We can turn Koopman's approximation on and off. See the Carrier class.

or if you take a dimer and relax it, are you obscuring the information obtained by the dimer splitting method used to obtain the orbital spitting?

I'm not exactly sure what you mean, but what I understand is "If the chromophores are fully geometry optimized, will the TI be different?" --> yes. All that the QCC method sees is the atom positions (and elements). If they are different, the energy is different. The transfer integral is calculated based on the SCF energy of the pair and of each chromophore on its own (3 energies total: pair, chromo1, chromo2). The geometries come from the equilibrated MD trajectory, but are not geometry optimized for the QCC method--this is OK. We are only interested in the relative energies.

JimmyRushing commented 3 years ago

Are you saying there is only one chromophore?

para is chromo and meta is chromo.

We can turn Koopman's approximation on and off. See the Carrier class.

Nice, I am still trying to integrate the carrier class into my old workflows. So now the question is, should I turn on Koopmans.

Are you using pySCF to do geometry optimization? Or are you referring to hoomd?

I used mbuild energy_minimize(forcefield="GAFF")

Maybe it will be a moot point in a full morphology, as the molecule wont be able to find itself in the geometry of of being relaxed in space. But a zero TI for two bonded chromos seemed peculiar. With that, it will also be interesting to see, in a full morphology, how many of these zero integrals we will get.
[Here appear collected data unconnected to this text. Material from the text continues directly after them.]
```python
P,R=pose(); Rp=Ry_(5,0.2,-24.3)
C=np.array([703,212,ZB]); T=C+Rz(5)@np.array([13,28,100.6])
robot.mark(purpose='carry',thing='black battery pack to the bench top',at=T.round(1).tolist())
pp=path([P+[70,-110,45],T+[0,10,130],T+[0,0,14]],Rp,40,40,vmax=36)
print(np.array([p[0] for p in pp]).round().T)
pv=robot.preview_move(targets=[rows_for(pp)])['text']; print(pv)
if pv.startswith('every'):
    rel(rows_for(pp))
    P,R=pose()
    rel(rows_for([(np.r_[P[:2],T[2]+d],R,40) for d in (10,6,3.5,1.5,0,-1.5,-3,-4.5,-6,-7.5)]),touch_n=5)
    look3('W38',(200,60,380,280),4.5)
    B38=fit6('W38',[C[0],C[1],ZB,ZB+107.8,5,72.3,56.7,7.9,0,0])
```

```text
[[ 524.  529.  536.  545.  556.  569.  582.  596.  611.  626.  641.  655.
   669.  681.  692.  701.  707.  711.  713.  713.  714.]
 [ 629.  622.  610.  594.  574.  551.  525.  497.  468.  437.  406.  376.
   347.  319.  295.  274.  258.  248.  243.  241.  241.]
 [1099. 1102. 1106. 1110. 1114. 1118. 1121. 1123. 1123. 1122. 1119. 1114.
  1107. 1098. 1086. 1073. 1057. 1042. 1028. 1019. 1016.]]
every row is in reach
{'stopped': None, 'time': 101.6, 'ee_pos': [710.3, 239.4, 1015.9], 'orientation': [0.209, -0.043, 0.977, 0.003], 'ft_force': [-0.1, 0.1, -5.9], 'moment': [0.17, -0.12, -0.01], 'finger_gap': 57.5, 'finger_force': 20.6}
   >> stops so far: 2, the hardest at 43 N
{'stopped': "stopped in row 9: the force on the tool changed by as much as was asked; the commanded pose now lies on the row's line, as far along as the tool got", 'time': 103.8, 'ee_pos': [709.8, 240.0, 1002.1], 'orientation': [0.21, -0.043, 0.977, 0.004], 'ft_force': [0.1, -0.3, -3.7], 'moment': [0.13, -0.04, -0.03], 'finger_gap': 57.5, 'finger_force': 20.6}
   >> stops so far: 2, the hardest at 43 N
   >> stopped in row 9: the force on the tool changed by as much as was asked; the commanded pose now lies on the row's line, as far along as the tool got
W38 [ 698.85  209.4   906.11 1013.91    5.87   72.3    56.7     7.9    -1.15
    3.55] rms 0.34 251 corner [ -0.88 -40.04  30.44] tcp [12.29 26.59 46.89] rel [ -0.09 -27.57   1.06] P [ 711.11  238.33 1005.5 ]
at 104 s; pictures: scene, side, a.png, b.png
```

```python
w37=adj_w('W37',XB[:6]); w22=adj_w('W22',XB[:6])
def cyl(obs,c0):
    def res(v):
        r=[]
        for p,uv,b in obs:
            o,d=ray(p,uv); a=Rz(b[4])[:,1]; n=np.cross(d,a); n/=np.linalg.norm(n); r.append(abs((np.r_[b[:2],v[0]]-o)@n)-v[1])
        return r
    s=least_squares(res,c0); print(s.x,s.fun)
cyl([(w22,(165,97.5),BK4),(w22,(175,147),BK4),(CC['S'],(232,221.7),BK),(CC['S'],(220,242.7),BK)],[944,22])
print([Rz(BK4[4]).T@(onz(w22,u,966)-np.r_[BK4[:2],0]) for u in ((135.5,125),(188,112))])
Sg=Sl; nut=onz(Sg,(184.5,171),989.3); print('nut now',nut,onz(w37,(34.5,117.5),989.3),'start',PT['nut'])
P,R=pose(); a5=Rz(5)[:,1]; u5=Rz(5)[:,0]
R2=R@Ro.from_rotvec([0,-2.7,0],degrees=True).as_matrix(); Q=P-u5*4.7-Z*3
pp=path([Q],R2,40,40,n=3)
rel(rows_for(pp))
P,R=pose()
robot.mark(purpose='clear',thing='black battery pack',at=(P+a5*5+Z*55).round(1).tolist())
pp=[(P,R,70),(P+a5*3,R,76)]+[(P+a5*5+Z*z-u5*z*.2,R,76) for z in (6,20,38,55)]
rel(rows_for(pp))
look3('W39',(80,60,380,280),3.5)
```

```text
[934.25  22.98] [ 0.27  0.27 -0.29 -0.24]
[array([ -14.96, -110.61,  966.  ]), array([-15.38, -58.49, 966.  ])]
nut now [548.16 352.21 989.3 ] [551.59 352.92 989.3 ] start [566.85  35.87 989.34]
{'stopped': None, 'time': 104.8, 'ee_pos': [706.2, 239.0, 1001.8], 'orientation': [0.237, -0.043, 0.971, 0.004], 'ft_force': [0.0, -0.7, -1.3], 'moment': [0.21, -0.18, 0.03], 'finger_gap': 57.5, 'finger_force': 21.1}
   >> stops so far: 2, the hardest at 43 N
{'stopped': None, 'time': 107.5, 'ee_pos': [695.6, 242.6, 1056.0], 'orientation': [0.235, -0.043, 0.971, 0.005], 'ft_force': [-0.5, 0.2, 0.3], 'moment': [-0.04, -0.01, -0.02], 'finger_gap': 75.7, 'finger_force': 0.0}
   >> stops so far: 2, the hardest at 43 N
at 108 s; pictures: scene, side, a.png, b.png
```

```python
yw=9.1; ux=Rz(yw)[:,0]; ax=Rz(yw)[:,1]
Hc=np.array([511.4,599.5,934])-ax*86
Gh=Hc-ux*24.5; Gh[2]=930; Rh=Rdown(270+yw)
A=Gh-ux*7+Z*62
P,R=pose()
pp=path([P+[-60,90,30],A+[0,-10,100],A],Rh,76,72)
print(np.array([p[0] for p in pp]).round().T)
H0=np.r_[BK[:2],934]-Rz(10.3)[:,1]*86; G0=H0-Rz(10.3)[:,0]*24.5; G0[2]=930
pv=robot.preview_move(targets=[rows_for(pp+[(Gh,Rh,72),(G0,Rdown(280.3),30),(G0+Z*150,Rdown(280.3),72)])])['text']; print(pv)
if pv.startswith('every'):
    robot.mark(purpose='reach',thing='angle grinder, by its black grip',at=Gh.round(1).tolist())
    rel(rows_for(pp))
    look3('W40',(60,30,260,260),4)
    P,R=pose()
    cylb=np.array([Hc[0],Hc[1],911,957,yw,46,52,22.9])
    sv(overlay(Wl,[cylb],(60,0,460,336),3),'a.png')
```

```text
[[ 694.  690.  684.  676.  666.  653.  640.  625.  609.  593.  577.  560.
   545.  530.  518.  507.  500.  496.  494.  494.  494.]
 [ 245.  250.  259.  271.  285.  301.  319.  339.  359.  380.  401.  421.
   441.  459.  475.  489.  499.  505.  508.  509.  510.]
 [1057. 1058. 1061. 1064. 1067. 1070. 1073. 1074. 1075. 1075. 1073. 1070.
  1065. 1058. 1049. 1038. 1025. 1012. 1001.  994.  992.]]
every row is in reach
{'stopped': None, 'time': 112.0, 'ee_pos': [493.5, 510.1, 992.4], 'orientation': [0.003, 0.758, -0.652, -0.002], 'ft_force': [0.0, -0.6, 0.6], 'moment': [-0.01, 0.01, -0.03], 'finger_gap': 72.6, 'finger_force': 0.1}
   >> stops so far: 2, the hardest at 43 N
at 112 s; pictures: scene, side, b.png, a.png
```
JimmyRushing commented 3 years ago

A little update after chatting with Jenny:

Jenny noticed that the likely reason for the change in energetics came from the energy_minimize(forcefield="GAFF") function making a possibly unphysical angle like this

Screen Shot 2021-08-25 at 1 56 22 PM

For comparison here is the pre minimized

Screen Shot 2021-08-25 at 1 57 41 PM

Nevertheless, this motivates some questions about how we should implement morphCT. At current, the function that calculates TI doesn't have functionality for using Koopman's. https://github.com/cmelab/morphct/blob/395ac89ca8882846fb66f08524cf488a3f22413d/morphct/transfer_integrals.py#L27

Should we implement this? In Jones2017 (http://dx.doi.org/10.1080/08927022.2017.1296958) it says this is basically to assume that delta_e is 0. This makes the TI the average of the homo and homo_1 of the imagined dimer created from the two chromophores. Is that all there is to implementing it?

This could at least warrant inserting a warning message that states that while running the KMC their are TIs that are popping up as zero not because there is no overlap but because the difference in HOMO levels between the individual chromophores is too large which triggers the following

 if delta_e ** 2 > orbital_splitting ** 2:
        # Avoid an imaginary TI by returning zero.
        # (Could use KOOPMAN'S APPROXIMATION here if desired)
        return 0

Which could be indicative of something unphysical going on within the morphology, as was the case here.

jennyfothergill commented 2 years ago

I'm closing this issue as I think it is resolved.